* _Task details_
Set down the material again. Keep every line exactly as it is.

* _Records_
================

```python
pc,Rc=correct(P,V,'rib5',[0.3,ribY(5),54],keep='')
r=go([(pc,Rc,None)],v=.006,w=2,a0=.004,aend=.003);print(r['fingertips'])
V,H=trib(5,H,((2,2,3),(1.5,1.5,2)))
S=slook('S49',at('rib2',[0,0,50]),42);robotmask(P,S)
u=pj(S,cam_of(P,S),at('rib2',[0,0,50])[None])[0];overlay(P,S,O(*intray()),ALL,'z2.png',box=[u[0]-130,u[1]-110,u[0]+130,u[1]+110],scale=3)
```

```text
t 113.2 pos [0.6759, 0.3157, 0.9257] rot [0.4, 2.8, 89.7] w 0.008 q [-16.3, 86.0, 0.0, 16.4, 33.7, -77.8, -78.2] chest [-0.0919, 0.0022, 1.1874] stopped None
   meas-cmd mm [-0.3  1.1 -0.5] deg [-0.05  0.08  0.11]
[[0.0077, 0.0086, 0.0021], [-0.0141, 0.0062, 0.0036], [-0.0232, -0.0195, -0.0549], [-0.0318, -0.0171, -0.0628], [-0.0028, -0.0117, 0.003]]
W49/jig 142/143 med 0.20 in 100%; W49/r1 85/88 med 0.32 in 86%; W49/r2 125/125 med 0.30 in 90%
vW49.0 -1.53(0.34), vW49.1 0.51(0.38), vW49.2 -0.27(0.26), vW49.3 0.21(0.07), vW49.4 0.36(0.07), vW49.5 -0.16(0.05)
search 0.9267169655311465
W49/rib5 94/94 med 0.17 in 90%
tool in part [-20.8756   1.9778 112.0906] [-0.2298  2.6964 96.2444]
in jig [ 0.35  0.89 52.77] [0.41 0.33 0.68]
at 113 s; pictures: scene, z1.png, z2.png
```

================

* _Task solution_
```python
pc,Rc=correct(P,V,'rib5',[0.3,ribY(5),54],keep='')
r=go([(pc,Rc,None)],v=.006,w=2,a0=.004,aend=.003);print(r['fingertips'])
V,H=trib(5,H,((2,2,3),(1.5,1.5,2)))
S=slook('S49',at('rib2',[0,0,50]),42);robotmask(P,S)
u=pj(S,cam_of(P,S),at('rib2',[0,0,50])[None])[0];overlay(P,S,O(*intray()),ALL,'z2.png',box=[u[0]-130,u[1]-110,u[0]+130,u[1]+110],scale=3)
```

```text
t 113.2 pos [0.6759, 0.3157, 0.9257] rot [0.4, 2.8, 89.7] w 0.008 q [-16.3, 86.0, 0.0, 16.4, 33.7, -77.8, -78.2] chest [-0.0919, 0.0022, 1.1874] stopped None
   meas-cmd mm [-0.3  1.1 -0.5] deg [-0.05  0.08  0.11]
[[0.0077, 0.0086, 0.0021], [-0.0141, 0.0062, 0.0036], [-0.0232, -0.0195, -0.0549], [-0.0318, -0.0171, -0.0628], [-0.0028, -0.0117, 0.003]]
W49/jig 142/143 med 0.20 in 100%; W49/r1 85/88 med 0.32 in 86%; W49/r2 125/125 med 0.30 in 90%
vW49.0 -1.53(0.34), vW49.1 0.51(0.38), vW49.2 -0.27(0.26), vW49.3 0.21(0.07), vW49.4 0.36(0.07), vW49.5 -0.16(0.05)
search 0.9267169655311465
W49/rib5 94/94 med 0.17 in 90%
tool in part [-20.8756   1.9778 112.0906] [-0.2298  2.6964 96.2444]
in jig [ 0.35  0.89 52.77] [0.41 0.33 0.68]
at 113 s; pictures: scene, z1.png, z2.png
```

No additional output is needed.